The Newsweek Media Group is reeling.
Senior journalists are leaving the company and advertisers are cutting ties after allegations of fraud, a raid by the Manhattan district attorney’s office and the firing of top editors at the publication who had been investigating the company.
On Wednesday, Newsweek’s head of sales, Ed Hannigan, resigned.
The company, which owns Newsweek as well as the International Business Times, has lost hundreds of thousands of dollars in ad commitments since reports emerged that it bought traffic in order to hit business goals, a senior advertising executive who has worked with the magazine told NBC News. The Manhattan district attorney is reportedly investigating the finances of the Newsweek Media Group, which is privately held.

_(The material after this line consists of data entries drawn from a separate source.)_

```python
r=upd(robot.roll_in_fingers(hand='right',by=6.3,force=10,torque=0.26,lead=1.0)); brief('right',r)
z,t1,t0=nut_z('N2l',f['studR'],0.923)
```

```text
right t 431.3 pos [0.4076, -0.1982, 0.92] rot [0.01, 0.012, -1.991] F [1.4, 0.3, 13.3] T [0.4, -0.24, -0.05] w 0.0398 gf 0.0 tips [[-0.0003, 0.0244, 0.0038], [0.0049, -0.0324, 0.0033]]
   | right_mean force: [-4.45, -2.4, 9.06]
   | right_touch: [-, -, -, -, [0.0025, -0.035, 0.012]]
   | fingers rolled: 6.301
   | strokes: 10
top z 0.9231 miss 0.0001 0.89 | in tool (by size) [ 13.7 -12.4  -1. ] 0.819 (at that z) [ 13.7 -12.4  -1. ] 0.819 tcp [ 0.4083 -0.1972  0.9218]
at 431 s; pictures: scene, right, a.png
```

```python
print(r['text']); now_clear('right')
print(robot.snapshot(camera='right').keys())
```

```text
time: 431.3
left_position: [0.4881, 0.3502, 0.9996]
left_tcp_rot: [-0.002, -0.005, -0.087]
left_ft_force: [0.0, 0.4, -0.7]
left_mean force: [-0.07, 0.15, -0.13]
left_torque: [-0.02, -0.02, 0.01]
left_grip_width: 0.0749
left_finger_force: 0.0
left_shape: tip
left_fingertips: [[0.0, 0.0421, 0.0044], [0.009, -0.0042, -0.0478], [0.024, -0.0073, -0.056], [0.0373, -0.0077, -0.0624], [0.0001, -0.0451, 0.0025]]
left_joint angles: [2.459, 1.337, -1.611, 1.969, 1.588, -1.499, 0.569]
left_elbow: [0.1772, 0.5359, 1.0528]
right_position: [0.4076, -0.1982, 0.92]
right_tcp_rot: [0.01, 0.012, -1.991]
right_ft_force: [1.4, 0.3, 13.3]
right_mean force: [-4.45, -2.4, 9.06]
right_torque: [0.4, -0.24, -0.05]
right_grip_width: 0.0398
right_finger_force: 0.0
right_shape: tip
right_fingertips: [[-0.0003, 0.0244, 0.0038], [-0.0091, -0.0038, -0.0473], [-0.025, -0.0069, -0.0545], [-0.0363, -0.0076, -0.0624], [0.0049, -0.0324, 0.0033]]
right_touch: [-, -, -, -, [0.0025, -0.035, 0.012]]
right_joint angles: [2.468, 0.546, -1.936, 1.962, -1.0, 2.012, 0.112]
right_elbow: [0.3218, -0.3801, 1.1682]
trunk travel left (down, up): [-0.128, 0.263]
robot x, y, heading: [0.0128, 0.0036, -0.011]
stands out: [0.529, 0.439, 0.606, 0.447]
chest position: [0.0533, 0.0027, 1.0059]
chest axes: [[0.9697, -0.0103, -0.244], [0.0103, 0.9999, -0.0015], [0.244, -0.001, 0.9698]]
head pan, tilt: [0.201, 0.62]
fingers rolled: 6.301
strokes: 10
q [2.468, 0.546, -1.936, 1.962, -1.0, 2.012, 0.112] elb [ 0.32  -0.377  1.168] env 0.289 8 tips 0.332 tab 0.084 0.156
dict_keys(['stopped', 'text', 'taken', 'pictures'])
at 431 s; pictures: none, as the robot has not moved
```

The ad executive, who lacked authorization to speak publicly on the matter and spoke on the condition of anonymity, said news of the inflated traffic claims was “shattering to us” and had reverberated with clients.
“Newsweek is in disarray,” the executive said. “We have pulled back on some buys. There is no one to speak to there anymore.”
Nativo, an online advertising company, is also suspending part of its business with Newsweek.
“We have been monitoring the situation,” John Haake, senior vice president of marketing at Nativo, wrote in an email. “Newsweek continues to utilize our tech to power their direct ad sales.”
Other ad networks are sticking with Newsweek, including AppNexus.
News of the advertiser pullback comes two days after the company fired two of its top editors and a reporter, all of whom had been involved in articles about their own employer. They had worked with colleagues to report on the magazine’s finances and figure out why the Manhattan DA had raided their offices and taken away servers.
The district attorney’s office declined to comment.
On Tuesday, David Sirota and Kurt Eichenwald, two of Newsweek Media Group’s best-known journalists, parted ways with the company.
Newsweek, once a venerated weekly newsmagazine, has endured a turbulent decade. IBT Media bought it in 2013, later hiring Peter Goodman, an award-winning journalist with The New York Times and the Huffington Post. Since then, the company has gone through several rounds of layoffs, and Goodman was let go in 2016.
In recent months, Newsweek employees have been under pressure to increase traffic to its website at a phenomenal rate, according to current and former staffers who spoke on the condition of anonymity. One former staff member referred to the operation as “a click-bait farm.”
Newsweek’s problems were compounded when a BuzzFeed report alleged that the company had purchased traffic and committed ad fraud. Newsweek admitted to buying traffic but denied the fraud.
Mark Lappin, director of communications for Newsweek Media Group, said in a statement, “Newsweek does not comment on its advertisers.”
But the damage of the BuzzFeed report is only starting to become apparent.
“We were not happy with the things we were hearing,” the ad executive said, adding that allegations of fake news and fake traffic were sensitive topics with clients and undermined the entire digital content business.
“It calls into question our entire industry. We don’t need this.”